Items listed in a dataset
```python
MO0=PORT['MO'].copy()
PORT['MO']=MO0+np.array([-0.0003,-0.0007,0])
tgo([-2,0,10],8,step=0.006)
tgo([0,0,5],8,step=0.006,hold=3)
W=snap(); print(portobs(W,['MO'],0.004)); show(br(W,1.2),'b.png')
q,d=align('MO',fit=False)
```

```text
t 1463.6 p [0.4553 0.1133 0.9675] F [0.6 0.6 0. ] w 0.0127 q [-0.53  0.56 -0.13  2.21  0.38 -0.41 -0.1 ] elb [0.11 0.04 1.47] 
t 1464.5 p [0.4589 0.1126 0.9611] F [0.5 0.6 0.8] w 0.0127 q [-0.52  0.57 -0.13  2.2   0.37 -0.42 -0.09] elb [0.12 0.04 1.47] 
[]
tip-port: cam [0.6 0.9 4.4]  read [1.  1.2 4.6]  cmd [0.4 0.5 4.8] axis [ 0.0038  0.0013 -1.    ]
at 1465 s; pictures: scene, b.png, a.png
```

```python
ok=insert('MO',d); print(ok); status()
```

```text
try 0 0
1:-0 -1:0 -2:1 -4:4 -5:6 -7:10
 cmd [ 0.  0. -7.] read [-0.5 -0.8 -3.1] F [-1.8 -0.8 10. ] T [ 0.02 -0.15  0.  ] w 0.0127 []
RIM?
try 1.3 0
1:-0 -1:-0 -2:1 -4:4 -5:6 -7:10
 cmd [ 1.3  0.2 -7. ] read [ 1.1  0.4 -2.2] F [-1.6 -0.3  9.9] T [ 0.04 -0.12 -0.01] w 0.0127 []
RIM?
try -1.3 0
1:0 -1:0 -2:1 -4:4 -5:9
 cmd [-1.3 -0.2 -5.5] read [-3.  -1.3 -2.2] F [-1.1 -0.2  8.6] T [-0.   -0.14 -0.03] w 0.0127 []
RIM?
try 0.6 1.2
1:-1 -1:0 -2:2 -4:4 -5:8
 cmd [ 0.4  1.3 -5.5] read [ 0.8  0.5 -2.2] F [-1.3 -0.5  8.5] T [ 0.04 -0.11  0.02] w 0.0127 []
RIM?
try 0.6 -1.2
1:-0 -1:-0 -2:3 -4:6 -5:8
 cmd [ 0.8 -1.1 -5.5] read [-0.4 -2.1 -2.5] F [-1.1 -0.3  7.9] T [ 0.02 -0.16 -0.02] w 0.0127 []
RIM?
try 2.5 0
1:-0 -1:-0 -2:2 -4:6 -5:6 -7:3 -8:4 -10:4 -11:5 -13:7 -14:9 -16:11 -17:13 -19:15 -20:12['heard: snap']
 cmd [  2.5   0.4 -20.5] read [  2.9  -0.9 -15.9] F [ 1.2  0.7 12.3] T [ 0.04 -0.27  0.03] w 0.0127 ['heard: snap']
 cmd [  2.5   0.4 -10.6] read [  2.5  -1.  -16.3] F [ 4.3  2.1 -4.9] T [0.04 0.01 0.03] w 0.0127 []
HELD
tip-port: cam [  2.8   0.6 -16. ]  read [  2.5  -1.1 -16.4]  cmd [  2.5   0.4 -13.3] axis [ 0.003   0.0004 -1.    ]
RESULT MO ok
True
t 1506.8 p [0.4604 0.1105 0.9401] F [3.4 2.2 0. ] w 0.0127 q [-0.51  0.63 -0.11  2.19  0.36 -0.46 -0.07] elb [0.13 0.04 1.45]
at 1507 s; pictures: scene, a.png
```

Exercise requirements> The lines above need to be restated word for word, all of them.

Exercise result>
```python
MO0=PORT['MO'].copy()
PORT['MO']=MO0+np.array([-0.0003,-0.0007,0])
tgo([-2,0,10],8,step=0.006)
tgo([0,0,5],8,step=0.006,hold=3)
W=snap(); print(portobs(W,['MO'],0.004)); show(br(W,1.2),'b.png')
q,d=align('MO',fit=False)
```

```text
t 1463.6 p [0.4553 0.1133 0.9675] F [0.6 0.6 0. ] w 0.0127 q [-0.53  0.56 -0.13  2.21  0.38 -0.41 -0.1 ] elb [0.11 0.04 1.47] 
t 1464.5 p [0.4589 0.1126 0.9611] F [0.5 0.6 0.8] w 0.0127 q [-0.52  0.57 -0.13  2.2   0.37 -0.42 -0.09] elb [0.12 0.04 1.47] 
[]
tip-port: cam [0.6 0.9 4.4]  read [1.  1.2 4.6]  cmd [0.4 0.5 4.8] axis [ 0.0038  0.0013 -1.    ]
at 1465 s; pictures: scene, b.png, a.png
```

```python
ok=insert('MO',d); print(ok); status()
```

```text
try 0 0
1:-0 -1:0 -2:1 -4:4 -5:6 -7:10
 cmd [ 0.  0. -7.] read [-0.5 -0.8 -3.1] F [-1.8 -0.8 10. ] T [ 0.02 -0.15  0.  ] w 0.0127 []
RIM?
try 1.3 0
1:-0 -1:-0 -2:1 -4:4 -5:6 -7:10
 cmd [ 1.3  0.2 -7. ] read [ 1.1  0.4 -2.2] F [-1.6 -0.3  9.9] T [ 0.04 -0.12 -0.01] w 0.0127 []
RIM?
try -1.3 0
1:0 -1:0 -2:1 -4:4 -5:9
 cmd [-1.3 -0.2 -5.5] read [-3.  -1.3 -2.2] F [-1.1 -0.2  8.6] T [-0.   -0.14 -0.03] w 0.0127 []
RIM?
try 0.6 1.2
1:-1 -1:0 -2:2 -4:4 -5:8
 cmd [ 0.4  1.3 -5.5] read [ 0.8  0.5 -2.2] F [-1.3 -0.5  8.5] T [ 0.04 -0.11  0.02] w 0.0127 []
RIM?
try 0.6 -1.2
1:-0 -1:-0 -2:3 -4:6 -5:8
 cmd [ 0.8 -1.1 -5.5] read [-0.4 -2.1 -2.5] F [-1.1 -0.3  7.9] T [ 0.02 -0.16 -0.02] w 0.0127 []
RIM?
try 2.5 0
1:-0 -1:-0 -2:2 -4:6 -5:6 -7:3 -8:4 -10:4 -11:5 -13:7 -14:9 -16:11 -17:13 -19:15 -20:12['heard: snap']
 cmd [  2.5   0.4 -20.5] read [  2.9  -0.9 -15.9] F [ 1.2  0.7 12.3] T [ 0.04 -0.27  0.03] w 0.0127 ['heard: snap']
 cmd [  2.5   0.4 -10.6] read [  2.5  -1.  -16.3] F [ 4.3  2.1 -4.9] T [0.04 0.01 0.03] w 0.0127 []
HELD
tip-port: cam [  2.8   0.6 -16. ]  read [  2.5  -1.1 -16.4]  cmd [  2.5   0.4 -13.3] axis [ 0.003   0.0004 -1.    ]
RESULT MO ok
True
t 1506.8 p [0.4604 0.1105 0.9401] F [3.4 2.2 0. ] w 0.0127 q [-0.51  0.63 -0.11  2.19  0.36 -0.46 -0.07] elb [0.13 0.04 1.45]
at 1507 s; pictures: scene, a.png
```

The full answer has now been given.